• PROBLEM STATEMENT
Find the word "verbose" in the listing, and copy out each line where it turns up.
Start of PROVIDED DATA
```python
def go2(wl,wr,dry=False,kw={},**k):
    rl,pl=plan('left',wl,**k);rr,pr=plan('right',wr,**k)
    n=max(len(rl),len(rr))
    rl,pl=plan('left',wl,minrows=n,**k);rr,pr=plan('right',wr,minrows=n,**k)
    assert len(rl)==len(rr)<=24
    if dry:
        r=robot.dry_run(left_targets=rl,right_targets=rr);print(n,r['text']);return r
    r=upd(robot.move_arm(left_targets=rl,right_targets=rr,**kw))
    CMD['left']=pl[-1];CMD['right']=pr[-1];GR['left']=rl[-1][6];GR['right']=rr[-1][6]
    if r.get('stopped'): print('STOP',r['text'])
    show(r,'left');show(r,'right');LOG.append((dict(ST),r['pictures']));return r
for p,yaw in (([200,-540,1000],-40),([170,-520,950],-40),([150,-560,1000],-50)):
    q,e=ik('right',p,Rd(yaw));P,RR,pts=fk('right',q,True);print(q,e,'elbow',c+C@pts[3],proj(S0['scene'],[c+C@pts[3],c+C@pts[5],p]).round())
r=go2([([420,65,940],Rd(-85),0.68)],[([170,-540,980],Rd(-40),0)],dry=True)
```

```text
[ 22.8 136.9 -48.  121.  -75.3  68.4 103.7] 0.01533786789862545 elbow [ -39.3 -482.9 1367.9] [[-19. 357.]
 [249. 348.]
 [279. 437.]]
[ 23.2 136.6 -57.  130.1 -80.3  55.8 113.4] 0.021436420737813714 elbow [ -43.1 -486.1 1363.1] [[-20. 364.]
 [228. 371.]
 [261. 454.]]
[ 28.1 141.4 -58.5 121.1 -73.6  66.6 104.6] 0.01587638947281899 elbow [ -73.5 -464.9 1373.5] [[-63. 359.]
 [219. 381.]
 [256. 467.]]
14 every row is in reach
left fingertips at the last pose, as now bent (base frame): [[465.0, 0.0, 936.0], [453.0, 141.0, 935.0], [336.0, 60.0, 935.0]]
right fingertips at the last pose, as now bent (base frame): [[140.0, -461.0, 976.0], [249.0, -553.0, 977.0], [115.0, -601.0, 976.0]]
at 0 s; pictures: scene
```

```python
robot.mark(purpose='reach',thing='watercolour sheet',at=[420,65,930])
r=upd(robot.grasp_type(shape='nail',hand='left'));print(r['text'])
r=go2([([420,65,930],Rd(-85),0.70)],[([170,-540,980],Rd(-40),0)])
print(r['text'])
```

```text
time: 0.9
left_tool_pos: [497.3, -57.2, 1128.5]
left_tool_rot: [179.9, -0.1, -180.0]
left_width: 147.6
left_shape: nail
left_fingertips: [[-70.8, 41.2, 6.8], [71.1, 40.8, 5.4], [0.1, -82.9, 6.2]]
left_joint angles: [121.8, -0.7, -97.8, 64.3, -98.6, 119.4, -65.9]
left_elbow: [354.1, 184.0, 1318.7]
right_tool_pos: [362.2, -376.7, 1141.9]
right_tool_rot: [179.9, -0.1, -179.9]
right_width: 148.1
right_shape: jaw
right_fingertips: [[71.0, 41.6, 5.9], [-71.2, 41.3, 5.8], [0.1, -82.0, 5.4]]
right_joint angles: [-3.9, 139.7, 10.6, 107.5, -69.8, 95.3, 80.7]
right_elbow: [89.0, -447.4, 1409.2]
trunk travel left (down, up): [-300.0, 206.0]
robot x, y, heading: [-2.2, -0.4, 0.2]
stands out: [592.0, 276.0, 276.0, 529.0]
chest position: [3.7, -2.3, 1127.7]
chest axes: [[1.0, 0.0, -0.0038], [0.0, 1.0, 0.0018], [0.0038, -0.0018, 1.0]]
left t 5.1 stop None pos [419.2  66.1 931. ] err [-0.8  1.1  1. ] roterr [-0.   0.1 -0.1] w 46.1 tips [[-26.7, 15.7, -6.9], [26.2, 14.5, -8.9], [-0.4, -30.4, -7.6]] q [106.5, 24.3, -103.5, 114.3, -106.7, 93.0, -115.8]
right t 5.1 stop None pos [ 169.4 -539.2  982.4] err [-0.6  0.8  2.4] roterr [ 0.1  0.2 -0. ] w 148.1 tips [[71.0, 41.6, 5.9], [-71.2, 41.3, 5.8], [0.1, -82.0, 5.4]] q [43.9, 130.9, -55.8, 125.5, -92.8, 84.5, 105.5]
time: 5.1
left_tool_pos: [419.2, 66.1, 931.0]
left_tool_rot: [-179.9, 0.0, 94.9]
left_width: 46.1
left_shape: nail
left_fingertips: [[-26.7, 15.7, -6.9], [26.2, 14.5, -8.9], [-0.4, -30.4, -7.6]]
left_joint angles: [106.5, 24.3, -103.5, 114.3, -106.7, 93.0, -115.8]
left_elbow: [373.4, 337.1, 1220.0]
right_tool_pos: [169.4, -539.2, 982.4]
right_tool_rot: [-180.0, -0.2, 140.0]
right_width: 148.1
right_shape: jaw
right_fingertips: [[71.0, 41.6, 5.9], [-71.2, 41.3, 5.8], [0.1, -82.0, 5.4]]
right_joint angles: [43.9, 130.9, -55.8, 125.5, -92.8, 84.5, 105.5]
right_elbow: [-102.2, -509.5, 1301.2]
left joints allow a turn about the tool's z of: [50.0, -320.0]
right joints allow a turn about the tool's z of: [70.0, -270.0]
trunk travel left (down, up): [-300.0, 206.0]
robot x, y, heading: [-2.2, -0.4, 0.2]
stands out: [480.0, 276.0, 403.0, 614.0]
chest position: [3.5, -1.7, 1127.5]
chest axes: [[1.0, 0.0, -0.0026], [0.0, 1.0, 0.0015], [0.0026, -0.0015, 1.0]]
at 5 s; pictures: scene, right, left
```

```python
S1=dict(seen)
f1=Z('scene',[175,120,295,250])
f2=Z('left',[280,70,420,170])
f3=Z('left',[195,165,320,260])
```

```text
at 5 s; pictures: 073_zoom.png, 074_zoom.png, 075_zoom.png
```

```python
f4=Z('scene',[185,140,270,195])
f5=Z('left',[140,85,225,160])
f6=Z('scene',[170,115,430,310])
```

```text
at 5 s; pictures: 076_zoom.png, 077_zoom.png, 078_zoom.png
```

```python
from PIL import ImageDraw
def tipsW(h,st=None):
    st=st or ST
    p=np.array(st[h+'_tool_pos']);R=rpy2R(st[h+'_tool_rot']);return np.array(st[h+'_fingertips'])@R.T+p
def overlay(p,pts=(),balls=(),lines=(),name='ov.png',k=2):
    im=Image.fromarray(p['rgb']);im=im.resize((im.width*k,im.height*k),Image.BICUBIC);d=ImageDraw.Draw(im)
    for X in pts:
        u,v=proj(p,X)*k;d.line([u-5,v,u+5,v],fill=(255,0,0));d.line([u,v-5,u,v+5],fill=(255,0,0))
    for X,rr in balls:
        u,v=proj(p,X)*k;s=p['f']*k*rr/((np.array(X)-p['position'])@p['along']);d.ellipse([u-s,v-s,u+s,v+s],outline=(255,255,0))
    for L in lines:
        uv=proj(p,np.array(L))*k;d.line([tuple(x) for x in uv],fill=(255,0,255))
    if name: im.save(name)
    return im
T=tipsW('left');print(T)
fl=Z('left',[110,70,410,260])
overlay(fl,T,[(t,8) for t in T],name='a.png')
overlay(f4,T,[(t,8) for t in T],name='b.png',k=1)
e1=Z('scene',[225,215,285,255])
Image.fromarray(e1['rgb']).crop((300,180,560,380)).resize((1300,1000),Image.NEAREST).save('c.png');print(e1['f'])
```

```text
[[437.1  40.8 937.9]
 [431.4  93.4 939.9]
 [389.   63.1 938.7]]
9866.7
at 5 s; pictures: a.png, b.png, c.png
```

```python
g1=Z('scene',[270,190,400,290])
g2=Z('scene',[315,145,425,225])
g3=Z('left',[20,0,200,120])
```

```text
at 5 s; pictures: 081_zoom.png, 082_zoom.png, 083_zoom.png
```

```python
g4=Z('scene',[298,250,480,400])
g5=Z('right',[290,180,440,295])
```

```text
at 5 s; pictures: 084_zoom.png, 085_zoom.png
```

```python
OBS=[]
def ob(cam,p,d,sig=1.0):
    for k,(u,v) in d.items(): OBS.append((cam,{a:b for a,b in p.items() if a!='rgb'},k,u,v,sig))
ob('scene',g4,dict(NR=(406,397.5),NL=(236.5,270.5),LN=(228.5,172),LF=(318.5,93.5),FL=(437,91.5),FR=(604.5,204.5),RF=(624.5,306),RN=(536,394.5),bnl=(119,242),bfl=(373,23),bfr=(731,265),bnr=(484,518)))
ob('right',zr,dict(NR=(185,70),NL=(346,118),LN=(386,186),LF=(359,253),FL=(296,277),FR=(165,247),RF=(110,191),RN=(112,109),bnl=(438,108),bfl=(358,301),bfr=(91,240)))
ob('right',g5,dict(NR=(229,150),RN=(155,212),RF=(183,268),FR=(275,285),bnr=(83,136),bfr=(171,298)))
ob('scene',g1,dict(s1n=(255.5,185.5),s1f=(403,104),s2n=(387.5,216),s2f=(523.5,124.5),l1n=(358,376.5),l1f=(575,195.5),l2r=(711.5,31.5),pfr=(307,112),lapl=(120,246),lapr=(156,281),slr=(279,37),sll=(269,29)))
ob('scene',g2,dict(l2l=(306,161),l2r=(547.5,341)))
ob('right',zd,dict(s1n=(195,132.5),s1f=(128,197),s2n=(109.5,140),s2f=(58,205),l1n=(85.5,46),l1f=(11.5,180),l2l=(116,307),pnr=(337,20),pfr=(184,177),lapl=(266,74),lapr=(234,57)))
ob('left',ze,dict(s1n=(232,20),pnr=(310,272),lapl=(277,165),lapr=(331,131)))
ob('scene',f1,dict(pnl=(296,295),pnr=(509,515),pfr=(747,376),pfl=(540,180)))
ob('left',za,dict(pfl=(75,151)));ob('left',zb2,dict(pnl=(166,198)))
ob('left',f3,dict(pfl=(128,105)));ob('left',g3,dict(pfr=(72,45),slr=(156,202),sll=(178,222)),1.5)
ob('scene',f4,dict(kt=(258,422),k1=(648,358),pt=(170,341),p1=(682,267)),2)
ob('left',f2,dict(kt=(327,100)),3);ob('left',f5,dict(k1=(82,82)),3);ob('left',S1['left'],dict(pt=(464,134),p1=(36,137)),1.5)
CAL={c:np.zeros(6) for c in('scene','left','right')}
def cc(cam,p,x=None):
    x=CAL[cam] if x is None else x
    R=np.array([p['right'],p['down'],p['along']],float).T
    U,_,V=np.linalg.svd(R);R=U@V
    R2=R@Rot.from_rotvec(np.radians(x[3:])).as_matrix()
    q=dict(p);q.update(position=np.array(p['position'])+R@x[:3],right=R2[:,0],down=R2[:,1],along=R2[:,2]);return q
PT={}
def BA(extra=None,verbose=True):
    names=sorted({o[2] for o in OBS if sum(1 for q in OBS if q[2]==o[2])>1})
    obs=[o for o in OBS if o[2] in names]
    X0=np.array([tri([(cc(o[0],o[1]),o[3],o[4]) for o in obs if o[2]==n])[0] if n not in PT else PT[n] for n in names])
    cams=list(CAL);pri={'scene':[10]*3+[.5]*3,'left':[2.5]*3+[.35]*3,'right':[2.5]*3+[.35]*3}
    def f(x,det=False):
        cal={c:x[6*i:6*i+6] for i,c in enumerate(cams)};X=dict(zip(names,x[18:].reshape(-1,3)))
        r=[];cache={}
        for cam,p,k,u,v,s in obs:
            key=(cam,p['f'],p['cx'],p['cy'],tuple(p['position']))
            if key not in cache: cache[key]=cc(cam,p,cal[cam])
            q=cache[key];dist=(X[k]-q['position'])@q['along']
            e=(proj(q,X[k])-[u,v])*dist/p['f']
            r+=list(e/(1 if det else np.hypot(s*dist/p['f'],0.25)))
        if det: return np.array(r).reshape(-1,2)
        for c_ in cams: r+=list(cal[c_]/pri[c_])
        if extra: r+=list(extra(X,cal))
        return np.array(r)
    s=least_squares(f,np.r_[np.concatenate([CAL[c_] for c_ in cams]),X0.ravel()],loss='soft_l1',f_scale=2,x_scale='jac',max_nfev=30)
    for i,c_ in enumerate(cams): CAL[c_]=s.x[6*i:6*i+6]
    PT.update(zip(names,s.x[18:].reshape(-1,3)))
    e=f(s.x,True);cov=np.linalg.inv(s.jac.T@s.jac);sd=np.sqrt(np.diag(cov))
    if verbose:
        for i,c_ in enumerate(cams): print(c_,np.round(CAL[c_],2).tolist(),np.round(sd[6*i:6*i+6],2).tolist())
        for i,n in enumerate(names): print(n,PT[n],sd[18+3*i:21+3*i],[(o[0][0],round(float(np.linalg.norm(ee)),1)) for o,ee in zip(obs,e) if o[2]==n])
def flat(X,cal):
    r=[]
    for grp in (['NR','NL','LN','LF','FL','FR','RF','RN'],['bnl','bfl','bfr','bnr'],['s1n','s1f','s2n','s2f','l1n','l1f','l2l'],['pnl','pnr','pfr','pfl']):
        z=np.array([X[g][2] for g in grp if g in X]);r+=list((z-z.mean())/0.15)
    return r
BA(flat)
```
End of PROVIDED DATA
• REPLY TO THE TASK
def BA(extra=None,verbose=True):
    if verbose:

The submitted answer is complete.